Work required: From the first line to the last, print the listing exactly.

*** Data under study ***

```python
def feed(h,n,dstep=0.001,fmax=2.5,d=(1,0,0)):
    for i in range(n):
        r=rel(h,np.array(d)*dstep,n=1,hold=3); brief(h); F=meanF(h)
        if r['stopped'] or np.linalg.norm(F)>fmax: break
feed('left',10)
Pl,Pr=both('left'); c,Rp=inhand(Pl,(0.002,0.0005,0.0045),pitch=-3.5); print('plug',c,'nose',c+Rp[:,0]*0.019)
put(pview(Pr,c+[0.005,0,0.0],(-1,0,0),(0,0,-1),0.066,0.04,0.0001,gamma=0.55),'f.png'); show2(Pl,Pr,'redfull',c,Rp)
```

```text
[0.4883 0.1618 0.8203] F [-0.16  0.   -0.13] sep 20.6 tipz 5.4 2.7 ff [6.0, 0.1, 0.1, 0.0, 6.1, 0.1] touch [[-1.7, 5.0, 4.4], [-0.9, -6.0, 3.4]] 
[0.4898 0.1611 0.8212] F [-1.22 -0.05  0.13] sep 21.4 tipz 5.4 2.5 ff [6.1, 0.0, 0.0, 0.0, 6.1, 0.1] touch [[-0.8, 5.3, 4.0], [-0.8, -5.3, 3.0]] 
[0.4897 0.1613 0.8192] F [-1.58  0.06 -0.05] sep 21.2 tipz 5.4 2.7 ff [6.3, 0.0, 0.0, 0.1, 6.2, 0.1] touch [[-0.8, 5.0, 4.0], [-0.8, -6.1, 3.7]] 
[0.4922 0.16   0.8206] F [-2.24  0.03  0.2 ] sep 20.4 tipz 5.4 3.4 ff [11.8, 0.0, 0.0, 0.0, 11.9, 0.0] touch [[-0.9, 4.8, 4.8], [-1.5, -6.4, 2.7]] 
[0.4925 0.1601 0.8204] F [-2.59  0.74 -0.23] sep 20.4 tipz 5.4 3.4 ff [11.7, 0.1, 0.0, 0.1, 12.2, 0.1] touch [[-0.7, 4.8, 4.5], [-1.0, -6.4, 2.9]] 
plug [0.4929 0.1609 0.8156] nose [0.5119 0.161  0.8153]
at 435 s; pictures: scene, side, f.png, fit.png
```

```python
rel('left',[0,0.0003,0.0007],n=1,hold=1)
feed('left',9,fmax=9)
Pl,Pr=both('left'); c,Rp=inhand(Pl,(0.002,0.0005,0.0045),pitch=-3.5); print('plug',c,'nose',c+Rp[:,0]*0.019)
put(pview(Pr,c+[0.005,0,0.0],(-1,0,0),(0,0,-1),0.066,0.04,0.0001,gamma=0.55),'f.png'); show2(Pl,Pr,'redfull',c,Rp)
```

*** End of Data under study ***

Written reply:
```python
def feed(h,n,dstep=0.001,fmax=2.5,d=(1,0,0)):
    for i in range(n):
        r=rel(h,np.array(d)*dstep,n=1,hold=3); brief(h); F=meanF(h)
        if r['stopped'] or np.linalg.norm(F)>fmax: break
feed('left',10)
Pl,Pr=both('left'); c,Rp=inhand(Pl,(0.002,0.0005,0.0045),pitch=-3.5); print('plug',c,'nose',c+Rp[:,0]*0.019)
put(pview(Pr,c+[0.005,0,0.0],(-1,0,0),(0,0,-1),0.066,0.04,0.0001,gamma=0.55),'f.png'); show2(Pl,Pr,'redfull',c,Rp)
```

```text
[0.4883 0.1618 0.8203] F [-0.16  0.   -0.13] sep 20.6 tipz 5.4 2.7 ff [6.0, 0.1, 0.1, 0.0, 6.1, 0.1] touch [[-1.7, 5.0, 4.4], [-0.9, -6.0, 3.4]] 
[0.4898 0.1611 0.8212] F [-1.22 -0.05  0.13] sep 21.4 tipz 5.4 2.5 ff [6.1, 0.0, 0.0, 0.0, 6.1, 0.1] touch [[-0.8, 5.3, 4.0], [-0.8, -5.3, 3.0]] 
[0.4897 0.1613 0.8192] F [-1.58  0.06 -0.05] sep 21.2 tipz 5.4 2.7 ff [6.3, 0.0, 0.0, 0.1, 6.2, 0.1] touch [[-0.8, 5.0, 4.0], [-0.8, -6.1, 3.7]] 
[0.4922 0.16   0.8206] F [-2.24  0.03  0.2 ] sep 20.4 tipz 5.4 3.4 ff [11.8, 0.0, 0.0, 0.0, 11.9, 0.0] touch [[-0.9, 4.8, 4.8], [-1.5, -6.4, 2.7]] 
[0.4925 0.1601 0.8204] F [-2.59  0.74 -0.23] sep 20.4 tipz 5.4 3.4 ff [11.7, 0.1, 0.0, 0.1, 12.2, 0.1] touch [[-0.7, 4.8, 4.5], [-1.0, -6.4, 2.9]] 
plug [0.4929 0.1609 0.8156] nose [0.5119 0.161  0.8153]
at 435 s; pictures: scene, side, f.png, fit.png
```

```python
rel('left',[0,0.0003,0.0007],n=1,hold=1)
feed('left',9,fmax=9)
Pl,Pr=both('left'); c,Rp=inhand(Pl,(0.002,0.0005,0.0045),pitch=-3.5); print('plug',c,'nose',c+Rp[:,0]*0.019)
put(pview(Pr,c+[0.005,0,0.0],(-1,0,0),(0,0,-1),0.066,0.04,0.0001,gamma=0.55),'f.png'); show2(Pl,Pr,'redfull',c,Rp)
```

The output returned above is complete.